One of Aberdeen's most discussed losers was publican Bob Paige. He also was philosophical: ‘I'm skint,' he said simply, ‘but the easiest thing would be to say the world's been unfair to me. Yes, one enterprise went wrong, but I have done some good things in my time.' Mr Paige bought a ‘spit and sawdust' city-centre pub, tarted it up, concentrating on good quality food and wine, threw out the pool table, barred the old regulars and the kids he darkly suspected of drug-taking. Within a few months he was out of business with his £100,000 house on the market to pay off his debts. He had had a good track record, running a successful ‘English-style' bar by the harbour, where he sold real ale in premises that had once been used for professional purposes by the town's whores. The boom ended exactly as his refurbished pub, Babbie Law's, opened. He said: ‘Oil companies knocked all the expense accounts on the head and opened cheap canteens,' and the restaurant side of the business, on which he had pinned his hopes, collapsed. He admitted to miscalculations, but blamed the recession for his woes: other pubs had since gone bust, and he was convinced the ‘trickle would become a flood'. His former customers argued that he killed Babbie Law's stone-dead with his changes.

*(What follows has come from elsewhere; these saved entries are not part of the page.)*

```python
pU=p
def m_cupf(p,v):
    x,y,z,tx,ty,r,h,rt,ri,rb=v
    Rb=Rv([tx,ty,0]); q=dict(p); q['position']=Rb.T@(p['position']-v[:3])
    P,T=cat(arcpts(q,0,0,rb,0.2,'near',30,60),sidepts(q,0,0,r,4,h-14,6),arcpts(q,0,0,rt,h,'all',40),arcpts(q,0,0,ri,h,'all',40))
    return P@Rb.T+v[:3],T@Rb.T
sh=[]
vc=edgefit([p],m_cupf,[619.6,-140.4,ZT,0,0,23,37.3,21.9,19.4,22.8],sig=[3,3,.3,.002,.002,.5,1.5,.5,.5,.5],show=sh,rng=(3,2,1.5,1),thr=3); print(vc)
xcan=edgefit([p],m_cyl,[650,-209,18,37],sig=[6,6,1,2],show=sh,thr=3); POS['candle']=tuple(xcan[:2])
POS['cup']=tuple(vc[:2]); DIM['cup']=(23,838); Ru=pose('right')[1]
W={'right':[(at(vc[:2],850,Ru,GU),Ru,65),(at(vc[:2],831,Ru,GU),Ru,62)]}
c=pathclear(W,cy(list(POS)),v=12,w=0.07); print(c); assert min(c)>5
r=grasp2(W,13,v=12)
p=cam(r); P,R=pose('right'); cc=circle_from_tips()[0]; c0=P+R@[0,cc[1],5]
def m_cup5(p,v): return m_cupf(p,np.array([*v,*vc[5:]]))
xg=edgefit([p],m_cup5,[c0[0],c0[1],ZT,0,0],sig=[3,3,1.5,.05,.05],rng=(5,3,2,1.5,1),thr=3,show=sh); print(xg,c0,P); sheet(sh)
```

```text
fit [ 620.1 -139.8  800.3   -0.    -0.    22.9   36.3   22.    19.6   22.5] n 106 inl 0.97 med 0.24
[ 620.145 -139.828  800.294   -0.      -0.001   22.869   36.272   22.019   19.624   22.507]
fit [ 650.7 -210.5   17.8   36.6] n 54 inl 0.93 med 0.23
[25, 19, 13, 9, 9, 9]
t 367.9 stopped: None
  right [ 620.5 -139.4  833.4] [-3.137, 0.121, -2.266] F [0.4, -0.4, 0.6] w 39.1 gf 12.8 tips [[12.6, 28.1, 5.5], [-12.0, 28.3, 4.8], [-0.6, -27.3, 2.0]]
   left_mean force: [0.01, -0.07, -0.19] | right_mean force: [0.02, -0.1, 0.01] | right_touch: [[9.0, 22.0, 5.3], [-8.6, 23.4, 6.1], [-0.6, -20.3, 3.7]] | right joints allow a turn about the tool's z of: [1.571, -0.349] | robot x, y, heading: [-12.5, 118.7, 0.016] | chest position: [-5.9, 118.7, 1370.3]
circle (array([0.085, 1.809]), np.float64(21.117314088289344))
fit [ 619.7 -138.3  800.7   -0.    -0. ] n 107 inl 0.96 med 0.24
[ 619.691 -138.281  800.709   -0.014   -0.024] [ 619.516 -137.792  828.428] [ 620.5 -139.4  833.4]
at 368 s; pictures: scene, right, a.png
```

Aberdeen Harbour celebrated its 850th anniversary in 1986; fish has been landed and sold in the town since medieval days. With the loss of fishing grounds like the Icelandic waters, the overfishing of those that remained, and high landing charges in Aberdeen (covered by the national dock labour scheme unlike Peterhead to the north, where charges were considerably lower), the industry had declined through the oil years. The large trawlers had been converted for use as standby rescue vessels, and many of the crews went to work in oil. Two thirds of Aberdeen's fish market lay idle most mornings. Tommy Symmer, who had been showing people round the fish dock for seventeen years, looked through his rheumy eyes across the open water to the far side of the Albert Basin and said: ‘One time you could have walked from bank to bank on fishing boats, no bother, no bother.' When I arrived shortly after dawn, there was one last boat, the
Hélène
from Peterhead, unloading. It had been a good morning, half a dozen others had been and gone. The previous day there had been just two boats.